A variation on the testcase, to indicate how this behavior leads to conflicts with the Fortran language standard. A routine declared 'PURE' and called with all intent(in) arguments having the same value, returns different results.

> gfortran -g -mavx -O3 -ffast-math test.f90 && echo 8 | ./a.out
 pure routine gives different results at iter:            1
 pure routine gives different results at iter:            3
 pure routine gives different results at iter:            5
 pure routine gives different results at iter:            7
 pure routine gives different results at iter:            9

> cat test.f90
MODULE M1
CONTAINS
  PURE SUBROUTINE gemm(C,A,B,N)
   INTEGER, INTENT(IN) :: N
   REAL*8, INTENT(IN)  :: A(N,N), B(N,N)
   REAL*8, INTENT(OUT) :: C(N,N)
   C=0
   DO i=1,N
    DO j=1,N
     DO k=1,N     
      C(i,j)=C(i,j)+A(k,i)*B(k,j)
     ENDDO
    ENDDO
   ENDDO
  END SUBROUTINE gemm
END MODULE

PROGRAM TEST
USE M1
REAL*8, DIMENSION(:,:), POINTER, CONTIGUOUS :: A1,B1,C1
REAL*8, DIMENSION(:,:), POINTER, CONTIGUOUS :: A2,B2,C2
INTEGER :: N
READ(5,*) N
ALLOCATE(A1(N,N),B1(N,N),C1(N,N))
CALL RANDOM_NUMBER(A1)
CALL RANDOM_NUMBER(B1)
CALL GEMM(C1,A1,B1,N)

DO I=1,10
  ALLOCATE(A2(N,N),B2(N,N),C2(N,N))
  A2=A1 ; B2=B1
  CALL GEMM(C2,A2,B2,N)
  IF (ANY(C1.NE.C2)) THEN
     WRITE(6,*) "pure routine gives different results at iter: ",i
  ENDIF
ENDDO

END PROGRAM TEST

A few comments:

(1) Why do you want to use PURE in this context?

(2) On x86_64-apple-darwin14 I have run the test in comment 9 with 4.8 up to trunk (6.0), various options, and various values of N without getting the message "pure routine gives different results at iter: ... ". IIRC the default alignment on darwin is bigger than the one in linux.

(3) It may help to have pr68101 implemented.

(4) I agree with comment 7 that this PR is invalid: although I am not an expert in vectorization, I understand that the vectorization may depend on the alignment (peeling, versioning, ... ), thus I expect that the round-off error may depend on the alignment. If I add a line

print *, maxval(abs(Cv1(1:N*N)-Cv2(1+2:N*N+2)))/epsilon(Cv1)

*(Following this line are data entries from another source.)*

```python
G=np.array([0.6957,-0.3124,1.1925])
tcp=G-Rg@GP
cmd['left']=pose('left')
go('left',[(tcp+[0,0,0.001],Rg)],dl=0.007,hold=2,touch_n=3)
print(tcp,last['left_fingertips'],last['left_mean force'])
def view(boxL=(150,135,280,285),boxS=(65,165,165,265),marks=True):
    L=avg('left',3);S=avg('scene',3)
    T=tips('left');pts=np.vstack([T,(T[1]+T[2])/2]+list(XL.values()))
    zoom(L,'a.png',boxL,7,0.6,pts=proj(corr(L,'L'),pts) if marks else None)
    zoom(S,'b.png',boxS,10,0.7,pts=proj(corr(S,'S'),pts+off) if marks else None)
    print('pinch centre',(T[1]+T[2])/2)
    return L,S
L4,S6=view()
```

before 'IF (ANY(Cv1(1:N*N).NE.Cv2(1+2:N*N+2))) CALL ABORT()', I get 4 for N=10, 48 for N=100, and 768 for N=1000, roughly what I expect for round-off errors.

(In reply to Dominique d'Humieres from comment #10)
> A few comments:
> 
> (1) Why do you want to use PURE in this context?

because this is a pure procedure ? 

Comment 7 is not too the point (indeed reassociation can happen) as explained afterwards

The bug here is that the same (serial) binary gives different results from run to run, as soon as the user enables avx, and there is no way around.

I agree that it would be fixed if there was an option as askin in pr68101. (and yes, this could help with performance as well).